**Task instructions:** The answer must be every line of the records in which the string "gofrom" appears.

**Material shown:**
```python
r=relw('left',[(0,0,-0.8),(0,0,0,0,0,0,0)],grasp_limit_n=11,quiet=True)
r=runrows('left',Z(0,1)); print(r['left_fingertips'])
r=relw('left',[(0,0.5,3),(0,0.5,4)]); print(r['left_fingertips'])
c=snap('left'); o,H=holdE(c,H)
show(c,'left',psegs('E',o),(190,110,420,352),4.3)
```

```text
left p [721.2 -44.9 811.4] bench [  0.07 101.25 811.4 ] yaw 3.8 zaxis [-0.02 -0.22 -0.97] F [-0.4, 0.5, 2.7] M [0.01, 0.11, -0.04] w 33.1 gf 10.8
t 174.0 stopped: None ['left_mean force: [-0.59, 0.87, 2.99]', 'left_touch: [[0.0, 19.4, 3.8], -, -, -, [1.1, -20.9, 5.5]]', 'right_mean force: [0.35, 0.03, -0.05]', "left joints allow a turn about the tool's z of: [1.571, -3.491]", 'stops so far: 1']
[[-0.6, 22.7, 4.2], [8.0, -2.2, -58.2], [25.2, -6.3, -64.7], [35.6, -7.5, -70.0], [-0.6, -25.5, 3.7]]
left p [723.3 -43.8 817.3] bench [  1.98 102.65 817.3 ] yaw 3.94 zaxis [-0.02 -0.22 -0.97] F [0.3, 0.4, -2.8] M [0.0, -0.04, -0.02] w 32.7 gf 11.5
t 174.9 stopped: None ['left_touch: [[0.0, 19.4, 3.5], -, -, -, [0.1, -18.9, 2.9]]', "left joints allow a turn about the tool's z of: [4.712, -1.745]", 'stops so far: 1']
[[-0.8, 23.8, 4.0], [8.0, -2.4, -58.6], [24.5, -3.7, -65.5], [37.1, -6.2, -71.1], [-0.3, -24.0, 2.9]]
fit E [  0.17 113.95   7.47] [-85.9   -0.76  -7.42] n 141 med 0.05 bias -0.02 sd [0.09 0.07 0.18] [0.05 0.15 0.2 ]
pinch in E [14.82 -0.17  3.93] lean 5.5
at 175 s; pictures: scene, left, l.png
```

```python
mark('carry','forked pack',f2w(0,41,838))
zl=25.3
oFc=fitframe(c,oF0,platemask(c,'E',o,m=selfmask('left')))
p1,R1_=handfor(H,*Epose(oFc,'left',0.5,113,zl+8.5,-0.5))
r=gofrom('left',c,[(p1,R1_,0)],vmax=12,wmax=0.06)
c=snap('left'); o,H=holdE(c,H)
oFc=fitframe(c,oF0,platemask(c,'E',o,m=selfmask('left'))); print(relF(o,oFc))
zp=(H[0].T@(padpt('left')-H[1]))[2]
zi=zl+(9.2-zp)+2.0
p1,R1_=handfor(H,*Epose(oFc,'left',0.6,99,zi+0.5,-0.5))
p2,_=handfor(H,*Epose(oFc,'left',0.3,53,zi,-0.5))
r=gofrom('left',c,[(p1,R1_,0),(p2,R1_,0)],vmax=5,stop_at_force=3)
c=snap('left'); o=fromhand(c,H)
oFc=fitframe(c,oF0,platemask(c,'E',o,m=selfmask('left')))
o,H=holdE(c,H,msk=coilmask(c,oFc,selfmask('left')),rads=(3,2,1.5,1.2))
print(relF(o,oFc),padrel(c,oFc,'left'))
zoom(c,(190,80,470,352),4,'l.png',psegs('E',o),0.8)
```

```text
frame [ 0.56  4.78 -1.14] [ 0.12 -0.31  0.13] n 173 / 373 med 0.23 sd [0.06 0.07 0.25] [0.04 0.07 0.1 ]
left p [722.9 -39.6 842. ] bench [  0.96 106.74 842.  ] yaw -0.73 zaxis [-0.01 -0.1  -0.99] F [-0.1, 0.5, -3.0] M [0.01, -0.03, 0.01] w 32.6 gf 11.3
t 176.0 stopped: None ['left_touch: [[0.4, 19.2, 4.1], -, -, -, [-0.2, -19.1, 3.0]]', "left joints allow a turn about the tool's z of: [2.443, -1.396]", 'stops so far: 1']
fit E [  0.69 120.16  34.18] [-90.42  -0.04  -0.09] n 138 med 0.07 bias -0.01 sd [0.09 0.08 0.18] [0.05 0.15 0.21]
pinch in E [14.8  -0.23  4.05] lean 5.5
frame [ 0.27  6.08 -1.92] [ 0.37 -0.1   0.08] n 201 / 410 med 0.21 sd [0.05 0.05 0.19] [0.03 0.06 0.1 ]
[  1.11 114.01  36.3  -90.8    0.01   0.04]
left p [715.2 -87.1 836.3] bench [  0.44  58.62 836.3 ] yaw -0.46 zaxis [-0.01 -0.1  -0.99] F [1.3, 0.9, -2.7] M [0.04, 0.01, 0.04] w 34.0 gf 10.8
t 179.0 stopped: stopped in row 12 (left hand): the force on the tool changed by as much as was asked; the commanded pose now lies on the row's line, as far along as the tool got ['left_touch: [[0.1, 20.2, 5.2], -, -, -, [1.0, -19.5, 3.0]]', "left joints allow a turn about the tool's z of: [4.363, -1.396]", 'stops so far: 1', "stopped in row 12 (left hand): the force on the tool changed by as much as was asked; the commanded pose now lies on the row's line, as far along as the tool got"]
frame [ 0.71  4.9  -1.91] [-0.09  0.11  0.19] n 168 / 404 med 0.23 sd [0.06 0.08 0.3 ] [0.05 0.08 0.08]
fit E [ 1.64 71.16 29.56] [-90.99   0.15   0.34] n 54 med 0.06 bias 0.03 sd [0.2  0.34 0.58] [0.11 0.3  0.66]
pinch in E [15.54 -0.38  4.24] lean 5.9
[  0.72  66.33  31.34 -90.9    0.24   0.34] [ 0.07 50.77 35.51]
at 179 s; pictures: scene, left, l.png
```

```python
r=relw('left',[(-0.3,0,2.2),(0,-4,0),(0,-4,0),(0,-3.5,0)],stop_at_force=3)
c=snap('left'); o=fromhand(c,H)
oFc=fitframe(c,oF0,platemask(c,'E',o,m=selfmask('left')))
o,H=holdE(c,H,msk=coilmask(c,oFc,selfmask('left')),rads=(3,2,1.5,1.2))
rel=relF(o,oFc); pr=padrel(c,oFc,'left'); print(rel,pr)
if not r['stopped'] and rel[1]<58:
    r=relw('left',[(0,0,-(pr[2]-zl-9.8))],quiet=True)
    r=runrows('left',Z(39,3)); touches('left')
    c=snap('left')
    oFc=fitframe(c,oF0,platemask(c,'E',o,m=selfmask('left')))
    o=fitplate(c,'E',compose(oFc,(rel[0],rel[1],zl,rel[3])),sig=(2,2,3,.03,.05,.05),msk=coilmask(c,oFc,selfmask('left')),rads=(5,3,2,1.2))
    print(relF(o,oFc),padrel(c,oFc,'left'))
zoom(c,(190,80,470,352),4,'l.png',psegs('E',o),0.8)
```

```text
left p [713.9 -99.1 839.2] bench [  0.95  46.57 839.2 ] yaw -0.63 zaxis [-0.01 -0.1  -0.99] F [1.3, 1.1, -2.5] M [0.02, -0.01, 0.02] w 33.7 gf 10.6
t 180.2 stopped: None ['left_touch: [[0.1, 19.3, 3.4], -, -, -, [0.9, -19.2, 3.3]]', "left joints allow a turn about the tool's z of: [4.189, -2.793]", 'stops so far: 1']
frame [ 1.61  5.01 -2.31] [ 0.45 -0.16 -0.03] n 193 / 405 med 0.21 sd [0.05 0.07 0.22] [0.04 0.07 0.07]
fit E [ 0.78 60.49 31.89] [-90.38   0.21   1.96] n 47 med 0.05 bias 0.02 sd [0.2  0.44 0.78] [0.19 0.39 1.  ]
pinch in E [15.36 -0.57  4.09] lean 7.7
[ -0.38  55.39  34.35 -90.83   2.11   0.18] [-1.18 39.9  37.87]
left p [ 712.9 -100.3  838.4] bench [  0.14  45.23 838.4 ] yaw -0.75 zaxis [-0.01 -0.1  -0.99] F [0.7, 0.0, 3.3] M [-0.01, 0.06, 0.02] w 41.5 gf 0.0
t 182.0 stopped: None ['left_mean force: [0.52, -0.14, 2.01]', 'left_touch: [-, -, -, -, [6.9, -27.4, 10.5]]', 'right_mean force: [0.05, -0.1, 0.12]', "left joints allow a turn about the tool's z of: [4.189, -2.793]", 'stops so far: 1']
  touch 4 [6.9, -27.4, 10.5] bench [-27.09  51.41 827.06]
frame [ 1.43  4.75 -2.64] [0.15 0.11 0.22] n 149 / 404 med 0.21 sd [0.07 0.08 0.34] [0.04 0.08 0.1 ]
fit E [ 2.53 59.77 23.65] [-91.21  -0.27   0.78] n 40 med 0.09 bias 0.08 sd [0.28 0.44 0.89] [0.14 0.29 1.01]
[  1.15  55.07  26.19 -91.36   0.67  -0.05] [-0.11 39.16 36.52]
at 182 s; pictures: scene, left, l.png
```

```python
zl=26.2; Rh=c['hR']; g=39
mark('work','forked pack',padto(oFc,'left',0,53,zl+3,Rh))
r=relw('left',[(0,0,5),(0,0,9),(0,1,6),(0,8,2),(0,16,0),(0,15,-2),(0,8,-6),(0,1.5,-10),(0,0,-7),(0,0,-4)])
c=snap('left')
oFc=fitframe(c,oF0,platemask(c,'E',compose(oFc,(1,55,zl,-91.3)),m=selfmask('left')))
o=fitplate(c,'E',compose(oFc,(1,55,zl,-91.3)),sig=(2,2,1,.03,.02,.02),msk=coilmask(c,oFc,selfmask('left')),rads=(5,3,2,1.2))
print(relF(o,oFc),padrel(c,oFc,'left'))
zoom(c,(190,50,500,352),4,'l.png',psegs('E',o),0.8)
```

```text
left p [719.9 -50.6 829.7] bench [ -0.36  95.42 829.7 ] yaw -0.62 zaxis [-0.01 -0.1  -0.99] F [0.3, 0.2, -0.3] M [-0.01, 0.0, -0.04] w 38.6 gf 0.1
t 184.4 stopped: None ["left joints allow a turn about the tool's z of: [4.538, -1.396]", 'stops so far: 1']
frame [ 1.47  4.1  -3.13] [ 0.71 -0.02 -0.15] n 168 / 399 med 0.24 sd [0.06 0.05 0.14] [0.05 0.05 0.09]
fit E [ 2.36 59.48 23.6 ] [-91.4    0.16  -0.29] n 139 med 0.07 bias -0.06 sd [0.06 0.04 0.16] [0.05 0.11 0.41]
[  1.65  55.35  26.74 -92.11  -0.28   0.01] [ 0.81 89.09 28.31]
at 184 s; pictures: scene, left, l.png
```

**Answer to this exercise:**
r=gofrom('left',c,[(p1,R1_,0)],vmax=12,wmax=0.06)
r=gofrom('left',c,[(p1,R1_,0),(p2,R1_,0)],vmax=5,stop_at_force=3)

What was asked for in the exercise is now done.